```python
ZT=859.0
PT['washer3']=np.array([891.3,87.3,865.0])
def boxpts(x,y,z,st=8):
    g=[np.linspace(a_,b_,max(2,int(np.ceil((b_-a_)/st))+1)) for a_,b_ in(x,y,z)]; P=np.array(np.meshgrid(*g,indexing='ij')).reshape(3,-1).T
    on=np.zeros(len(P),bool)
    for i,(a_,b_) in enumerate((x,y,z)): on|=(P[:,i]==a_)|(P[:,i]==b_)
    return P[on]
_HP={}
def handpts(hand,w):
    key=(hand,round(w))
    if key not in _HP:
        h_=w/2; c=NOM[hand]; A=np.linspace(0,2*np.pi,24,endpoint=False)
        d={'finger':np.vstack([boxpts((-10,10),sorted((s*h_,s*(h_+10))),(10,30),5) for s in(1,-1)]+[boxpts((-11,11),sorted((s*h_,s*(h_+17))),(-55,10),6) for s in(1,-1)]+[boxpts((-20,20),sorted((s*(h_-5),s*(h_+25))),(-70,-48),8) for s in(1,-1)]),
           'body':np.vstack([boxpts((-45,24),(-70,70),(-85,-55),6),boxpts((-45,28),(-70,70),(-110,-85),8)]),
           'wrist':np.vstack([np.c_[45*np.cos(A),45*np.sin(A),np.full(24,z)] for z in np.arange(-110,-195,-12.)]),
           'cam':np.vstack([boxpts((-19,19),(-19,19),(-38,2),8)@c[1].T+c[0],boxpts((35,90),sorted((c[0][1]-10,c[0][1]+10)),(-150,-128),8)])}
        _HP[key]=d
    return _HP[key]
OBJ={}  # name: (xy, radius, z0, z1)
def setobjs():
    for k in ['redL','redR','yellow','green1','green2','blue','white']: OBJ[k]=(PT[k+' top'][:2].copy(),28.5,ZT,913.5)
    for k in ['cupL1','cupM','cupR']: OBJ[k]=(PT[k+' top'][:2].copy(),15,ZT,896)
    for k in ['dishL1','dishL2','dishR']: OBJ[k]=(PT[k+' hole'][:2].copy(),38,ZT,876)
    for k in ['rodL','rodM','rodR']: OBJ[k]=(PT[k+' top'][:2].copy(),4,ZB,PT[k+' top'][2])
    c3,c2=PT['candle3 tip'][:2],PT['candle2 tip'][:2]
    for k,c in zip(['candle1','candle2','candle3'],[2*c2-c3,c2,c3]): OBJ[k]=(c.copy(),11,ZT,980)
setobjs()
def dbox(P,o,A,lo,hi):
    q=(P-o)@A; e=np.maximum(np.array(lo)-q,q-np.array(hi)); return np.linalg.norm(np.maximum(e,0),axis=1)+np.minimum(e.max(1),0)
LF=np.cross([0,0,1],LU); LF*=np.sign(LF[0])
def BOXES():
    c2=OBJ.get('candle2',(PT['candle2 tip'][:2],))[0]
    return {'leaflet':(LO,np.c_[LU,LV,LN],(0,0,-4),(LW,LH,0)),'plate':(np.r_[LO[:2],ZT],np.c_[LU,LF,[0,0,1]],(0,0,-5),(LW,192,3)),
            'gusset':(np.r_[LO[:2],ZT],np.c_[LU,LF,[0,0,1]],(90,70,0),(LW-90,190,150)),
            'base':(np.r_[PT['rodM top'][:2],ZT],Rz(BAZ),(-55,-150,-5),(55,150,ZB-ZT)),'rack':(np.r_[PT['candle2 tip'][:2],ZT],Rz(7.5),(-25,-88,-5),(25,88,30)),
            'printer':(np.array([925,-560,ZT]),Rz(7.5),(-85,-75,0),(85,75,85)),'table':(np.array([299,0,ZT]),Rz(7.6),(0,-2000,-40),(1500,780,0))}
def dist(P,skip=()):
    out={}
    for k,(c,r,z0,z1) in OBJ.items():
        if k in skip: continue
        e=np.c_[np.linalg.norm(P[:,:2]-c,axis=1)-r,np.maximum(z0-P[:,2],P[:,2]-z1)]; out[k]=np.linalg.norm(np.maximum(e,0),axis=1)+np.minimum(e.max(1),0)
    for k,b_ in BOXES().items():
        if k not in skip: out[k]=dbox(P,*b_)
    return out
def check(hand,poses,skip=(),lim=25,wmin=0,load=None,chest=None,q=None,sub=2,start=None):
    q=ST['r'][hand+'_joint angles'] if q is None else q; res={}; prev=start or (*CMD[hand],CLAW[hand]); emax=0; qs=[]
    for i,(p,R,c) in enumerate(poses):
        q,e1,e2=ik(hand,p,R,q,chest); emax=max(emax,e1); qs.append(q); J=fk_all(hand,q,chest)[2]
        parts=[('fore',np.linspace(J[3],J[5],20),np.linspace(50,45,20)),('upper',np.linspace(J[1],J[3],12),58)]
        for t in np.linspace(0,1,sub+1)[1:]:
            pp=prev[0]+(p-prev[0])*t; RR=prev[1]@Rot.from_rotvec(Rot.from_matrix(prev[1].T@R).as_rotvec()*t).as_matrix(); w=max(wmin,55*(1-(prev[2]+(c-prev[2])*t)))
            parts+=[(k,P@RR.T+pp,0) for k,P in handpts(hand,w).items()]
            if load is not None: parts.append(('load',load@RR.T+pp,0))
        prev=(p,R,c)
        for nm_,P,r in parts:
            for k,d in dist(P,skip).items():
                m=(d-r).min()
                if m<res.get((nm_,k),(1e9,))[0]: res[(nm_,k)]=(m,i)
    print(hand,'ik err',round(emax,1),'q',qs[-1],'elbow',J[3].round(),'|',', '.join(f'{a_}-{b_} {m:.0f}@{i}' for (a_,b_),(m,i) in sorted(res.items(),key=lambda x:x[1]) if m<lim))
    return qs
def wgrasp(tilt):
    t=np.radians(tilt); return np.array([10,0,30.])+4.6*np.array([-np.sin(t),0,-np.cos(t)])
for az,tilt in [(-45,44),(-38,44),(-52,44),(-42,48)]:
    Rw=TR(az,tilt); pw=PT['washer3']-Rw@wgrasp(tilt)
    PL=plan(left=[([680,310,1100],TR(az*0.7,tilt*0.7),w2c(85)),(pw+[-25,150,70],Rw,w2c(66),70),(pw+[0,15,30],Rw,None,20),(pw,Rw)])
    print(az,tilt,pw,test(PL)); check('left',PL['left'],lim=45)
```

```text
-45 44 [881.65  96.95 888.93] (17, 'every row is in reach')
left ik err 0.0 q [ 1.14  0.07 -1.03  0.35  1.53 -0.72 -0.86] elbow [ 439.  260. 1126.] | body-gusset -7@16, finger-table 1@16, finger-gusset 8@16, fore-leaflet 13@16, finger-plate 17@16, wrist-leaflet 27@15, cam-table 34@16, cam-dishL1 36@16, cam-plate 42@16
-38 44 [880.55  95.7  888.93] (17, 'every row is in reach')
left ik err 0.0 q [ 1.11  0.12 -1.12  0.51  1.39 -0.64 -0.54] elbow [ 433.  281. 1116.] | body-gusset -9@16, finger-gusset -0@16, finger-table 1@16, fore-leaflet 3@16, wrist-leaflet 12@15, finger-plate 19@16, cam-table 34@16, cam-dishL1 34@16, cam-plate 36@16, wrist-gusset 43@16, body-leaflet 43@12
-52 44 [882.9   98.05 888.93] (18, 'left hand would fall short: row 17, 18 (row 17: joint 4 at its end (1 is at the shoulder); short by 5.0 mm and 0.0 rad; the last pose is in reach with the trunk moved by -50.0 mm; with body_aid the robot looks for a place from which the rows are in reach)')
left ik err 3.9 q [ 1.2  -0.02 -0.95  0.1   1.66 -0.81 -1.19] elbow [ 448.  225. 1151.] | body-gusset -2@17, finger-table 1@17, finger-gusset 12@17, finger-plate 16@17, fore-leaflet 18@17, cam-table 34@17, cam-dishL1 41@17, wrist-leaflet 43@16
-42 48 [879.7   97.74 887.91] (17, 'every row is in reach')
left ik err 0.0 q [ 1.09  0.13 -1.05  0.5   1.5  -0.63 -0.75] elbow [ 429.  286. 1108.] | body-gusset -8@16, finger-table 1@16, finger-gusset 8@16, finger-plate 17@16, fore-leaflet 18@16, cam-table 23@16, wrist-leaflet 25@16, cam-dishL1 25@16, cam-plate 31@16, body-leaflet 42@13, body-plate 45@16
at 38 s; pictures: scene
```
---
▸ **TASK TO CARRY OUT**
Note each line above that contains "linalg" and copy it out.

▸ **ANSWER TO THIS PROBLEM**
    q=(P-o)@A; e=np.maximum(np.array(lo)-q,q-np.array(hi)); return np.linalg.norm(np.maximum(e,0),axis=1)+np.minimum(e.max(1),0)
        e=np.c_[np.linalg.norm(P[:,:2]-c,axis=1)-r,np.maximum(z0-P[:,2],P[:,2]-z1)]; out[k]=np.linalg.norm(np.maximum(e,0),axis=1)+np.minimum(e.max(1),0)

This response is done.